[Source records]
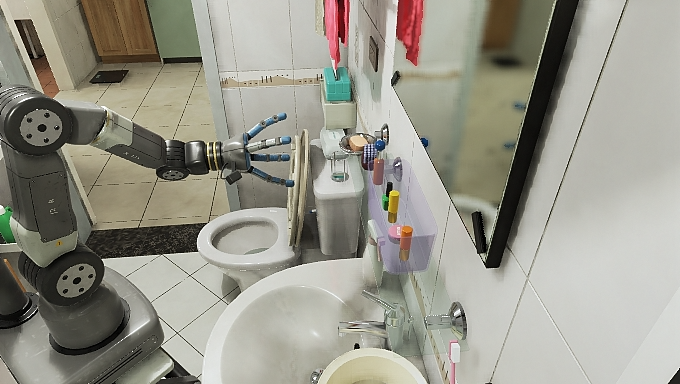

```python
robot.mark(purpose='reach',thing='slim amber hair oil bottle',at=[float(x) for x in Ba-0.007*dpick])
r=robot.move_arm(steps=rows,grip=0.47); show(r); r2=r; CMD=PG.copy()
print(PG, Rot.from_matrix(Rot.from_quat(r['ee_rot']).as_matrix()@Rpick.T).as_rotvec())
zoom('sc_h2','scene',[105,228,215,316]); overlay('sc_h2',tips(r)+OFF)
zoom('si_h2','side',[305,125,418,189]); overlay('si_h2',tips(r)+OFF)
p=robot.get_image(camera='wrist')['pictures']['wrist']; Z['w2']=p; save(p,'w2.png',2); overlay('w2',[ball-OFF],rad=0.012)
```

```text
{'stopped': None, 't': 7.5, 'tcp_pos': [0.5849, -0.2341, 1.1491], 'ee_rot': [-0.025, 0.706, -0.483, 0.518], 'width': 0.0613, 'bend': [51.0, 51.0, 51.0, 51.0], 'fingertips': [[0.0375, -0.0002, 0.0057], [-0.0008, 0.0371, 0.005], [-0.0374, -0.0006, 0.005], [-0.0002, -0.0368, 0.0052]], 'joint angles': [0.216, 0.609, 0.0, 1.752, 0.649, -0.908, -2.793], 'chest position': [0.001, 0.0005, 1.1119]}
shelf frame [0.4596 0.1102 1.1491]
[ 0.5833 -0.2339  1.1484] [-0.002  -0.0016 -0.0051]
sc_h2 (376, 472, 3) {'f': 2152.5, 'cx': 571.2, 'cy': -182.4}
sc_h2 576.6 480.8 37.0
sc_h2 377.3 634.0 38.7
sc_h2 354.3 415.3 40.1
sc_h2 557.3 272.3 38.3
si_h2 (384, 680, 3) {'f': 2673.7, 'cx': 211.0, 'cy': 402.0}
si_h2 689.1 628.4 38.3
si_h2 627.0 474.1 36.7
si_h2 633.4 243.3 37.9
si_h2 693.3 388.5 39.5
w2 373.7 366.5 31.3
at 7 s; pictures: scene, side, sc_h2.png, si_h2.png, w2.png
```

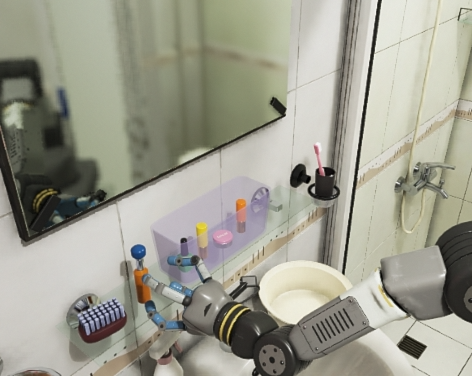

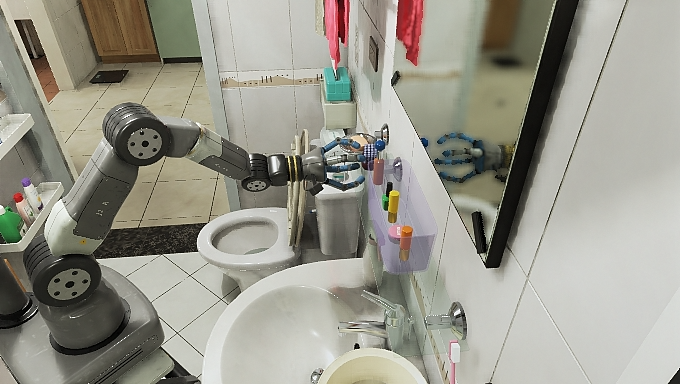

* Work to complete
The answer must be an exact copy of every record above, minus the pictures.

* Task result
```python
robot.mark(purpose='reach',thing='slim amber hair oil bottle',at=[float(x) for x in Ba-0.007*dpick])
r=robot.move_arm(steps=rows,grip=0.47); show(r); r2=r; CMD=PG.copy()
print(PG, Rot.from_matrix(Rot.from_quat(r['ee_rot']).as_matrix()@Rpick.T).as_rotvec())
zoom('sc_h2','scene',[105,228,215,316]); overlay('sc_h2',tips(r)+OFF)
zoom('si_h2','side',[305,125,418,189]); overlay('si_h2',tips(r)+OFF)
p=robot.get_image(camera='wrist')['pictures']['wrist']; Z['w2']=p; save(p,'w2.png',2); overlay('w2',[ball-OFF],rad=0.012)
```

```text
{'stopped': None, 't': 7.5, 'tcp_pos': [0.5849, -0.2341, 1.1491], 'ee_rot': [-0.025, 0.706, -0.483, 0.518], 'width': 0.0613, 'bend': [51.0, 51.0, 51.0, 51.0], 'fingertips': [[0.0375, -0.0002, 0.0057], [-0.0008, 0.0371, 0.005], [-0.0374, -0.0006, 0.005], [-0.0002, -0.0368, 0.0052]], 'joint angles': [0.216, 0.609, 0.0, 1.752, 0.649, -0.908, -2.793], 'chest position': [0.001, 0.0005, 1.1119]}
shelf frame [0.4596 0.1102 1.1491]
[ 0.5833 -0.2339  1.1484] [-0.002  -0.0016 -0.0051]
sc_h2 (376, 472, 3) {'f': 2152.5, 'cx': 571.2, 'cy': -182.4}
sc_h2 576.6 480.8 37.0
sc_h2 377.3 634.0 38.7
sc_h2 354.3 415.3 40.1
sc_h2 557.3 272.3 38.3
si_h2 (384, 680, 3) {'f': 2673.7, 'cx': 211.0, 'cy': 402.0}
si_h2 689.1 628.4 38.3
si_h2 627.0 474.1 36.7
si_h2 633.4 243.3 37.9
si_h2 693.3 388.5 39.5
w2 373.7 366.5 31.3
at 7 s; pictures: scene, side, sc_h2.png, si_h2.png, w2.png
```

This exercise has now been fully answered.